JCPOA: Uma Retirada que Comprometeu a Segurança Global
Quando se avalia uma decisão de política externa, há muitas métricas possíveis: ganhos económicos, alianças estratégicas, fidelidade ideológica ou promessas eleitorais. Mas se isolarmos a segurança global como critério primordial — acima de tudo o resto — então a decisão de Donald Trump de retirar unilateralmente os Estados Unidos do acordo nuclear com o Irão (JCPOA) em 2018 revela-se uma falha política grave, cujos efeitos continuam a comprometer a estabilidade mundial.
A Segurança Global como Referência Absoluta
Visto sob o prisma exclusivo da segurança internacional, o abandono do JCPOA é quase indefensável. Eis porquê:
1. Proliferação Nuclear Acelerada
O Irão, libertando-se das restrições do acordo, acelerou o enriquecimento de urânio e desenvolveu centrífugas mais avançadas. O “tempo de ruptura” — o período necessário para produzir material físsil suficiente para uma arma — diminuiu drasticamente. Ou seja, o Irão está hoje mais perto da bomba do que estaria se o acordo tivesse sido mantido. Esta é uma ameaça direta e grave à segurança global.

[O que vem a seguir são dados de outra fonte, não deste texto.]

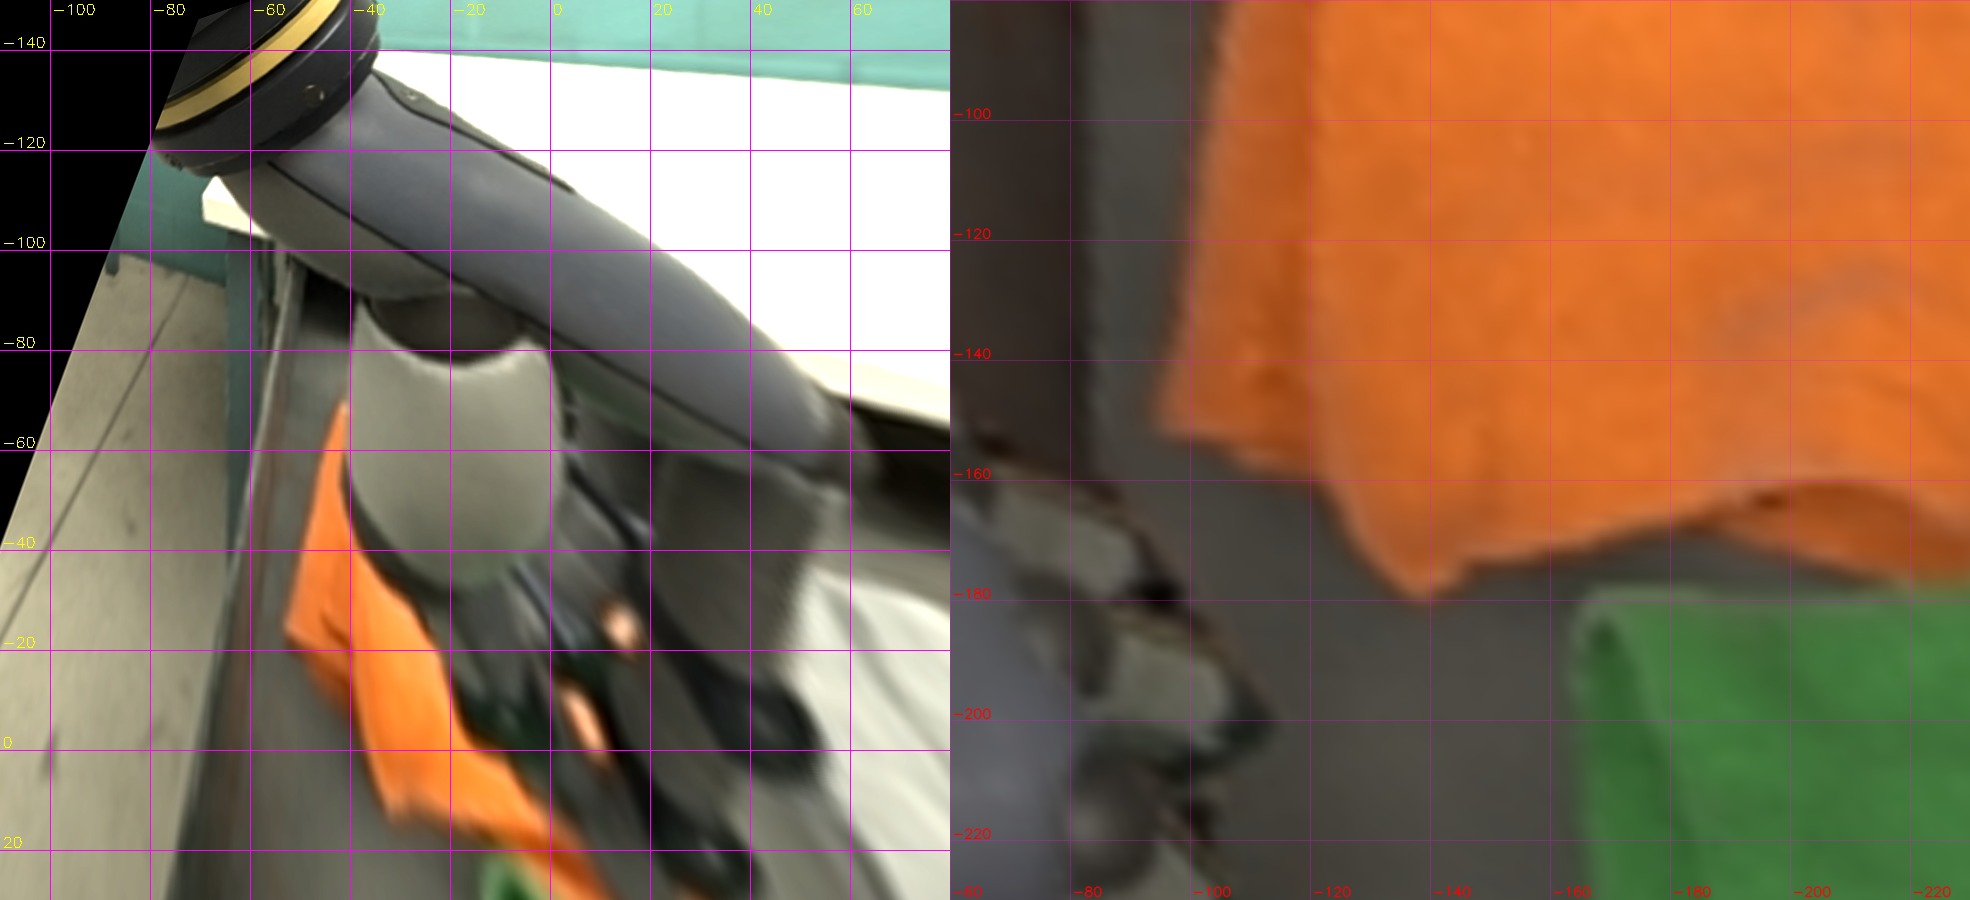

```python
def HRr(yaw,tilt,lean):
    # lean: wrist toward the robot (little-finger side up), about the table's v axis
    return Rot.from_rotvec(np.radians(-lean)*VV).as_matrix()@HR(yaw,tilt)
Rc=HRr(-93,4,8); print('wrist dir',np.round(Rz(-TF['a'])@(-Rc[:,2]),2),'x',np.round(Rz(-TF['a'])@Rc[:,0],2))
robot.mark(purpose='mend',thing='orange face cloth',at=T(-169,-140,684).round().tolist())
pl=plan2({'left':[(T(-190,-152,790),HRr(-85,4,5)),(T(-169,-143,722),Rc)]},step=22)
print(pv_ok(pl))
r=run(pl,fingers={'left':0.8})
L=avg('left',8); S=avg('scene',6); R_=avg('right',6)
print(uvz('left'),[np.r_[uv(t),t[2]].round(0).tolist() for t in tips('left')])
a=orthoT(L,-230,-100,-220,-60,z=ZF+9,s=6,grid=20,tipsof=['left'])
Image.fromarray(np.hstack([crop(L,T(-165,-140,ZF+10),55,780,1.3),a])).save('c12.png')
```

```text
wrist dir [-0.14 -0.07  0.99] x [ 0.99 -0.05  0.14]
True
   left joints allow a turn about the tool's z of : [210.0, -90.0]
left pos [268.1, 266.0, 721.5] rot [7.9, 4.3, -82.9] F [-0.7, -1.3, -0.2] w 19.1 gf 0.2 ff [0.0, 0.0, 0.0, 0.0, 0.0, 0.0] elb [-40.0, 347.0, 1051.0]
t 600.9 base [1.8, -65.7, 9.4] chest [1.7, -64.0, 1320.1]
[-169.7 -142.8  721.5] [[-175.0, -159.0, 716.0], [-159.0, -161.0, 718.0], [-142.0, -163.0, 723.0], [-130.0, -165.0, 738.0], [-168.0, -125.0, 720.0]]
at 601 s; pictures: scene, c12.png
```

2. Risco Acrescido de Conflito Armado
Com o Irão mais próximo de obter capacidade nuclear militar, a probabilidade de uma ação militar preventiva por parte de Israel — ou dos próprios EUA — aumentou substancialmente. Um ataque ao Irão arrastaria toda a região para o caos, podendo escalar rapidamente para um conflito de grandes proporções, com impacto devastador na economia global e na segurança internacional.
3. Erosão da Credibilidade Diplomática
Ao abandonar um acordo que estava a ser cumprido — confirmado pela Agência Internacional de Energia Atómica — os EUA fragilizaram toda a arquitetura internacional de não-proliferação. Passaram a mensagem de que os compromissos multilaterais podem ser descartados ao sabor da política interna. Isto mina a confiança em futuros acordos e enfraquece o sistema que, apesar de imperfeito, tem impedido a disseminação de armas nucleares desde a Guerra Fria.
4. Desestabilização Regional Crónica
Desde então, o Médio Oriente mergulhou numa nova fase de instabilidade: ataques a petroleiros, drones abatidos, sabotagens, assassinatos de figuras-chave e um clima permanente de confronto. A decisão de Trump funcionou como um fósforo lançado num barril de pólvora — e o fumo ainda não assentou.
Política Real vs. Consequências Reais
É evidente que nenhum líder decide exclusivamente com base na segurança global. Há pressões internas, interesses estratégicos, ideologias, egos e eleições. Mas a política internacional exige visão, responsabilidade e uma consciência profunda do impacto a longo prazo.
Trump apresentou a sua decisão como uma demonstração de força. Na realidade, foi um ato de fraqueza estratégica, que sacrificou um instrumento de controlo efetivo por um gesto de confronto vazio. E o mundo ficou mais inseguro.
Conclusão: Uma Métrica, Um Veredito
Se aceitarmos que a segurança global é o objetivo supremo da diplomacia contemporânea, então o abandono do JCPOA foi um erro crasso — não apenas dos EUA, mas da ordem internacional que permitiu que isso acontecesse sem alternativa. O mundo ficou mais perto de um conflito nuclear, os esforços de não-proliferação foram debilitados, e a instabilidade no Médio Oriente tornou-se regra, não exceção.
A história julgará este episódio. Mas o presente já traz sinais suficientes de que, nesta métrica, foi uma decisão falhada com custos reais.
O que aconteceu foi o seguinte: antes da saída dos EUA do JCPOA, o Irão estava a cumprir o acordo, e o chamado “tempo de ruptura” (ou seja, o tempo necessário para produzir material físsil suficiente para uma bomba) era superior a um ano — um dos principais objetivos do acordo era precisamente garantir essa margem de segurança.
Quando Trump decidiu retirar os EUA do acordo em 2018, reimpondo sanções unilaterais severas, o Irão, em resposta, começou gradualmente a violar os limites definidos no JCPOA, nomeadamente:
Aumentou o nível de enriquecimento de urânio (ultrapassando os 3,67% permitidos);
Instalou centrífugas mais avançadas;
Acelerou a produção de material nuclear sensível.
Como resultado direto dessas ações, o tempo de ruptura encolheu drasticamente — para alguns meses, ou até semanas, segundo estimativas de agências ocidentais. Ou seja, o risco que serviu mais tarde como justificação para uma eventual ação militar preventiva foi, em grande medida, criado pela própria decisão de abandonar o acordo.
É um caso clássico de profecia autorrealizável: ao tentar resolver um problema, criou-se exatamente o cenário que se pretendia evitar.